Setting aside getting a good response to the RFI on file before November 3 to avoid being the next industry target, what can employers focus on to help reduce the risk that their use of restrictive covenants is not the FTC’s next target?   

How to pass the “willy-nilly” test? The complaints in the Gateway Services case and a number of the other individual enforcement actions the FTC has pursued based on similar noncompete abuse arguments provide some general rules of thumb to guide us. Keep in mind that these considerations can vary based on circumstances (like employee level, industry, etc.) but they at least serve as a good starting point: 

  1. Remember that preventing unfair competition is the legitimate purpose of a restrictive covenant, not employee retention or blocking mobility.
  2. Consider using different levels of restriction for different roles instead of the same agreement for everyone from the receptionist to the VP of Sales.
  3. Consider whether a lesser restriction, like a customer-focused non-solicit or customer protection clause, is all the business needs to protect its interest adequately for the particular employees at issue.
  4. Be realistic about tailoring the scope of activity, geography, and timing limits so that they focus on preventing unfair competition and not every conceivable role with a competitor (even as a janitor).
  5. Follow local law as much as possible. If the agreement is in violation of state law, that fact might give the FTC an immediate reason to question an employer’s level of diligence and intent.

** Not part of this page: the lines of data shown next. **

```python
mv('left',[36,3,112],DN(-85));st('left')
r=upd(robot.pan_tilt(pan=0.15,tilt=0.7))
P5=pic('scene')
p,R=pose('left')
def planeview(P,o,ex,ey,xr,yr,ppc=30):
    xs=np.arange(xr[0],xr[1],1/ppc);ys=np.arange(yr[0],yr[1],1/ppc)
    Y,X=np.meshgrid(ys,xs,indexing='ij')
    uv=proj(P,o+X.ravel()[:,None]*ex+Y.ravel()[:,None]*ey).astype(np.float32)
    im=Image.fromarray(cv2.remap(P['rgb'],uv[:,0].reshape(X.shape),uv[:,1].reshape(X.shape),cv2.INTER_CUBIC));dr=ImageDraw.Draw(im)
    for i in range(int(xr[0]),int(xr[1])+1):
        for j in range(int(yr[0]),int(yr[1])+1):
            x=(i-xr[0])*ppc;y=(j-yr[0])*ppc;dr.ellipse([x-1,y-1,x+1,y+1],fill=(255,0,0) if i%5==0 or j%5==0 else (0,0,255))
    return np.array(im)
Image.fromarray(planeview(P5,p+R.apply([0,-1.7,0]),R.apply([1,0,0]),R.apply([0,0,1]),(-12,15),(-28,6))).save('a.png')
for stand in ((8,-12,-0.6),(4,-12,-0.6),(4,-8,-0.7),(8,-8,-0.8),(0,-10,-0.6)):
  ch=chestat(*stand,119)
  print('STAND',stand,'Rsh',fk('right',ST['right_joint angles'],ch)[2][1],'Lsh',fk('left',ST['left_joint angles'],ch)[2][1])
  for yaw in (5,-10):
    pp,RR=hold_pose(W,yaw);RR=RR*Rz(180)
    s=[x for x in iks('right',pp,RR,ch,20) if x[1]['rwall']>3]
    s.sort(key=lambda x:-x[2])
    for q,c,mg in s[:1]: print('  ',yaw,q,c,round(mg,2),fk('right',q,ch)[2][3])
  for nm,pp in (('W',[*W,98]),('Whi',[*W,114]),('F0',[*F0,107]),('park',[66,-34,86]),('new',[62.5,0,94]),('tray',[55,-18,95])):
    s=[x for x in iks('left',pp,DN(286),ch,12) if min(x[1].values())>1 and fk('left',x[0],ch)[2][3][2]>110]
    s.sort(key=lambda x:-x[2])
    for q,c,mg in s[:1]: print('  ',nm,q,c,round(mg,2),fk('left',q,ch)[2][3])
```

The more an employer follows the appropriate guidelines in drafting and implementing these agreements, the harder it will be to accuse them of imposing noncompete agreements on their employees willy-nilly.11 Employers should confer with their employment counsel to create a wholistic, well designed program and set of agreements, prioritizing legitimate legal requirements over ease of administration.

Information contained in this publication is intended for informational purposes only and does not constitute legal advice or opinion, nor is it a substitute for the professional judgment of an attorney.